Luke Timothy Johnson and Daniel J. Harrington write that this episode heralds a radical change in Peter's "identity as a member of God's people," but also that "the implication is that all things God created are declared clean by him, and are not affected by human discriminations."

On the other hand, both the Seventh-day Adventist Church and the United Church of God (UCG) argue that Peter's statement in verse 28 indicates that the divine disclosure reflected only a teaching about people, and not one about food. The United Church of God argues that this is an "often-misunderstood section of the Bible", and that "the puzzling vision could not be annulling God's instructions." As such, Adventists and followers of the UCG traditionally observe the Old Testament dietary restrictions, which, like the still upheld Jewish dietary laws, forbid the consumption of pork, shellfish (including shrimps and lobsters), any carnivores, any herbivores that are not ruminants, and any ruminants that do not have split hooves, among others.

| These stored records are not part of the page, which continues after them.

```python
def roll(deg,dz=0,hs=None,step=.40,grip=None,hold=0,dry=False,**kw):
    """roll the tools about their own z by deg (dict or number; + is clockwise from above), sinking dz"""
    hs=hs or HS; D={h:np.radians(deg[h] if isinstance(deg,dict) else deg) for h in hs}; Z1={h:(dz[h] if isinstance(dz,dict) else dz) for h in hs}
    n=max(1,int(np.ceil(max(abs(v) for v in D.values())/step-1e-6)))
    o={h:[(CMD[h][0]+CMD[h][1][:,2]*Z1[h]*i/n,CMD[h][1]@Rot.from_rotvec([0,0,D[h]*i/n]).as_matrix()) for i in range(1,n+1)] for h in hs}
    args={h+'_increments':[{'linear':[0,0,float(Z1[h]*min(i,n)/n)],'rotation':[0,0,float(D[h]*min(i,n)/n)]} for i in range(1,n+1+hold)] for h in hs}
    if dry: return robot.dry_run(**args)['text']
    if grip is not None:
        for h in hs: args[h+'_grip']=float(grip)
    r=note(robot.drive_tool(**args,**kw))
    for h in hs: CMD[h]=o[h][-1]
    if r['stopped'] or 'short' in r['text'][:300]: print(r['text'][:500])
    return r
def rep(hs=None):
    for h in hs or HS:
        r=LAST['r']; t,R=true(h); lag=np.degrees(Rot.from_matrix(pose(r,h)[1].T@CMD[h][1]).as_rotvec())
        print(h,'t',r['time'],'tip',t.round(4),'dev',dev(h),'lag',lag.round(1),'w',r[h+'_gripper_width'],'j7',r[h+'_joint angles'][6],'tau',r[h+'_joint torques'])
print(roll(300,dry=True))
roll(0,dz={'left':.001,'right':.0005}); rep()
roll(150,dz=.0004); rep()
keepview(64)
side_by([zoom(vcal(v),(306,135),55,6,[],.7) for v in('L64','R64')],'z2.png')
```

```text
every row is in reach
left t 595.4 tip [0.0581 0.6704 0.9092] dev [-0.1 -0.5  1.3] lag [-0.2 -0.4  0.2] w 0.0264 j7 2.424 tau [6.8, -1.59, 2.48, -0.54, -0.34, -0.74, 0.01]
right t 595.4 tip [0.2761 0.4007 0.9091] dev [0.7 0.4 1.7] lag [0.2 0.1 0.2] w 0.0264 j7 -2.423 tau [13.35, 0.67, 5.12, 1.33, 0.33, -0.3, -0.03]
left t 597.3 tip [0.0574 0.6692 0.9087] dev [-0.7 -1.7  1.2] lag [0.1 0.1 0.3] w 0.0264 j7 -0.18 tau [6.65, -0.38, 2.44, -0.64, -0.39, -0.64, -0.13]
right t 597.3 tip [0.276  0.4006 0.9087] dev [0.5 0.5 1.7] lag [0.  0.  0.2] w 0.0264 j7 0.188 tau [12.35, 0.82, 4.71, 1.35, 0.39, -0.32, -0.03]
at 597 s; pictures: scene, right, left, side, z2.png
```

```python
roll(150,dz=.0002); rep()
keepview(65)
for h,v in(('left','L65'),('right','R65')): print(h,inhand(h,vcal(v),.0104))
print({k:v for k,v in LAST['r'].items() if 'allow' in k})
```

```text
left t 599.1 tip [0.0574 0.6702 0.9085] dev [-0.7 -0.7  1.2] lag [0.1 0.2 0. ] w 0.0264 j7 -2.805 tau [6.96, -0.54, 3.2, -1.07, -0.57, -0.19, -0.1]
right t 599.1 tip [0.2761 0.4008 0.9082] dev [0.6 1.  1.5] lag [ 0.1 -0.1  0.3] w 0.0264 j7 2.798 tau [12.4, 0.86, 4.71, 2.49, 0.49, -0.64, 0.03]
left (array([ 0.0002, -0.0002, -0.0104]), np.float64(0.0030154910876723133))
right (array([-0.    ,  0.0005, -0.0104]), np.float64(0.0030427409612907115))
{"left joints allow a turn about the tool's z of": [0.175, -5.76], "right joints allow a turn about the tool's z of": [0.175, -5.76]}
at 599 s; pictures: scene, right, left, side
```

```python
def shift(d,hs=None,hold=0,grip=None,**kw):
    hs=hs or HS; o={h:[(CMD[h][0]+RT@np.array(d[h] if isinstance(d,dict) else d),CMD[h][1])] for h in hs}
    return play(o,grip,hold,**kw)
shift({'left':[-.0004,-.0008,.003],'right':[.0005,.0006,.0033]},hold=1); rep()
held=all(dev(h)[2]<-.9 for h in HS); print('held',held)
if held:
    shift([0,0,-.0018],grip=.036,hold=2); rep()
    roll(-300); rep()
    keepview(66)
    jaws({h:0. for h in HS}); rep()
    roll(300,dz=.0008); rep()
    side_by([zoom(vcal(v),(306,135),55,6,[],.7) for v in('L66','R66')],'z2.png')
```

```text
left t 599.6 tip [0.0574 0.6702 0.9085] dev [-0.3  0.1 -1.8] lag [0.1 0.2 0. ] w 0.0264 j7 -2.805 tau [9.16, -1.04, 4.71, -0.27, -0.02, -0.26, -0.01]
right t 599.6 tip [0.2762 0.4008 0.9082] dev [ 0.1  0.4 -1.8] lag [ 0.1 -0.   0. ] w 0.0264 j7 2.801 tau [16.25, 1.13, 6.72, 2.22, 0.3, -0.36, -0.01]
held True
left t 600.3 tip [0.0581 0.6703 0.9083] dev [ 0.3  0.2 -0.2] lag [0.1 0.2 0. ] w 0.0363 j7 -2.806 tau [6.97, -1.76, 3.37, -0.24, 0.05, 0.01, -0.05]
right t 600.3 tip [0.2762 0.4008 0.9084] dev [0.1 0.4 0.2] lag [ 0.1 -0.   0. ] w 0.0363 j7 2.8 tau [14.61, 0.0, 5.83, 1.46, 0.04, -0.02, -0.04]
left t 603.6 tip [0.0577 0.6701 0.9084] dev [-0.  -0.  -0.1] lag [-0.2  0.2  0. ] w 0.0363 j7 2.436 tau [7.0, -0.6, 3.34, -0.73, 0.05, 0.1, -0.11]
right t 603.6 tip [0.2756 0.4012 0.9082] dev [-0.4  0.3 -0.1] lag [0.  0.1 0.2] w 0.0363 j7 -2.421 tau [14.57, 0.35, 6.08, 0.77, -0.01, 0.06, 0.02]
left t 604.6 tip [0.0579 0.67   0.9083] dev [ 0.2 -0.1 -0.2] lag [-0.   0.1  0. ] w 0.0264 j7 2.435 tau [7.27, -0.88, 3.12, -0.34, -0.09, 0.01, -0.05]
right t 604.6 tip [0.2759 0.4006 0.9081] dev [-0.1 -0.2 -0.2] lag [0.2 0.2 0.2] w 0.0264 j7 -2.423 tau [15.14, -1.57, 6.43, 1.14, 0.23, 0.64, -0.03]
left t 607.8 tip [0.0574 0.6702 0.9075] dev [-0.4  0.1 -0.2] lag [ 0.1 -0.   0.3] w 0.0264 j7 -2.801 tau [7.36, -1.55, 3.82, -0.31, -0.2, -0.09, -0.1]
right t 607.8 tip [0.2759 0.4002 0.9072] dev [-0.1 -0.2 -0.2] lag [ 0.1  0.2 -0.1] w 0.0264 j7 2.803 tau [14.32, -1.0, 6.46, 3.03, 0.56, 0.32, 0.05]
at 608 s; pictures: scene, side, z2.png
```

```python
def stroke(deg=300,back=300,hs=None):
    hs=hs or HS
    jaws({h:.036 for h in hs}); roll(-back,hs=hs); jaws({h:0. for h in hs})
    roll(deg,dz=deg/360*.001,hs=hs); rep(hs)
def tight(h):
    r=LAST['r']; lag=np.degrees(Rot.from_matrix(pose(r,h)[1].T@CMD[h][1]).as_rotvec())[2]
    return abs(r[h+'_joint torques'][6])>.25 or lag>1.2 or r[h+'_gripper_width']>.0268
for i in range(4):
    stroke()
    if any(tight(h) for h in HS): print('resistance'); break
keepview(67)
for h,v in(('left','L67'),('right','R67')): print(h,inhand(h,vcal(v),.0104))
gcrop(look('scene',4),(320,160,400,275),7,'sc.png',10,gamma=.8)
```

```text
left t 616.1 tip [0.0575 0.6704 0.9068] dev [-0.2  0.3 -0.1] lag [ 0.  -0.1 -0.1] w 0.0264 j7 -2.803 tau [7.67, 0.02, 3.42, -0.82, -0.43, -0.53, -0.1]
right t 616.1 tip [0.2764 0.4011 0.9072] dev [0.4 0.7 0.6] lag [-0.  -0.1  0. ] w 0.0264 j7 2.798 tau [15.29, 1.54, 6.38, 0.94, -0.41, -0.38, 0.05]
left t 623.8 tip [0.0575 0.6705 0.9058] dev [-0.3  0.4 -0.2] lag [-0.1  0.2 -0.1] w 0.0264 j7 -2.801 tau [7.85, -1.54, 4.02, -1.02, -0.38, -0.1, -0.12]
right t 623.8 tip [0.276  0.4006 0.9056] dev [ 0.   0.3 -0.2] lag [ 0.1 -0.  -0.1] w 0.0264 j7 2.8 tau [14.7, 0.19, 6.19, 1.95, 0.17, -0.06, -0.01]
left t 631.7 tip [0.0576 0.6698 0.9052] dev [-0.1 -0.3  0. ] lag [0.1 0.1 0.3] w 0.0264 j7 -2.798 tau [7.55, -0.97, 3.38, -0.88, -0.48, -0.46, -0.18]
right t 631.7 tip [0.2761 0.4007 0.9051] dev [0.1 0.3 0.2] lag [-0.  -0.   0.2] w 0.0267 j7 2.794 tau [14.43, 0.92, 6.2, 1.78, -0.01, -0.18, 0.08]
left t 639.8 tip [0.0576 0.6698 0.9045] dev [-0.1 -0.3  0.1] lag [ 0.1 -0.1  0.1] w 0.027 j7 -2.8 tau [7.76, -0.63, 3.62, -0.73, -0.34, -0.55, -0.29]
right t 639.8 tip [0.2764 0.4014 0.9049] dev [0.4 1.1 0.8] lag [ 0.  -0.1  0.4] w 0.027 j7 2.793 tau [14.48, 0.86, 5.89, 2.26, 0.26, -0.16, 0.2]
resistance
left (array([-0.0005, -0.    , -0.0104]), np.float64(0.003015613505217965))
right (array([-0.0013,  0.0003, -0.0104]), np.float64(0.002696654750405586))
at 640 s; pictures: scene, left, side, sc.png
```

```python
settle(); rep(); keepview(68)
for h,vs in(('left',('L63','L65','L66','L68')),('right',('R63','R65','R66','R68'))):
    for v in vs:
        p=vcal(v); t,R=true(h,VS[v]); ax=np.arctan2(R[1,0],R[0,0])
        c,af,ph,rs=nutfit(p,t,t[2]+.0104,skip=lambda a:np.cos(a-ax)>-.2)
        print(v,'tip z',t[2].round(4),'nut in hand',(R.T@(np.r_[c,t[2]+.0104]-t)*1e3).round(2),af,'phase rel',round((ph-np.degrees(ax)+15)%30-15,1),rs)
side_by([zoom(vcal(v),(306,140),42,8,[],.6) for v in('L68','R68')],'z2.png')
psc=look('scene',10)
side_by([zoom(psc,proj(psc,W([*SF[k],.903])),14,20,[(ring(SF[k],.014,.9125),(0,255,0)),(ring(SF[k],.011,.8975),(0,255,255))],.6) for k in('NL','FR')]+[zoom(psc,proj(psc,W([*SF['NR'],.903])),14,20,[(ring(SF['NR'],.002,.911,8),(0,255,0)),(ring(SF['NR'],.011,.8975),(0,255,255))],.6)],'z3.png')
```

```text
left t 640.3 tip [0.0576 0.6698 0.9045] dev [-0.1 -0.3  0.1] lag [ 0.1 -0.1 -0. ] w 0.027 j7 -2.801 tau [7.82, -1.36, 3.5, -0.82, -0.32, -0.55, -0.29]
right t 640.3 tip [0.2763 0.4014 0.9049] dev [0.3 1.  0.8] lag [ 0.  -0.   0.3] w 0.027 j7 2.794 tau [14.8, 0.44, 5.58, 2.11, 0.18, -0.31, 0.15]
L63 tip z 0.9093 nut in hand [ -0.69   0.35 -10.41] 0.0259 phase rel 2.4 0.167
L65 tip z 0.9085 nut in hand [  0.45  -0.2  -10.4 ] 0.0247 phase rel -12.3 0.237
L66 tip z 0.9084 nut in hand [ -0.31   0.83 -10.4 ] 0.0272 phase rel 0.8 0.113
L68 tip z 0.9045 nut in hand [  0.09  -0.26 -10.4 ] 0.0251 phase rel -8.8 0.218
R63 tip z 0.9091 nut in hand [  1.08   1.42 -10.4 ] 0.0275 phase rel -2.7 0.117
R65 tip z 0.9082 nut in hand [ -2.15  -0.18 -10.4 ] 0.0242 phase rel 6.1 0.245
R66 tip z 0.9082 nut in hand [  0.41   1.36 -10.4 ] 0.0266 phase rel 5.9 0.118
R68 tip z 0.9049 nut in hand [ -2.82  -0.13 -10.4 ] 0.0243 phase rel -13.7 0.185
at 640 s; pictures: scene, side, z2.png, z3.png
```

Peter's triple refusal described in echoes the denial of Peter described in the Synoptic Gospels.

==Artistic depictions==
Peter's vision was rarely shown in art, but has been illustrated with pen-and-ink drawings by Rembrandt and a variant by his pupil van Hoogstraten. Rembrandt was probably reacting to a painting of the subject by Domenico Fetti which was then in Amsterdam, and is now in Vienna. It also appears in the "Altar of St. Peter" in Seville Cathedral, attributed to Francisco de Zurbarán.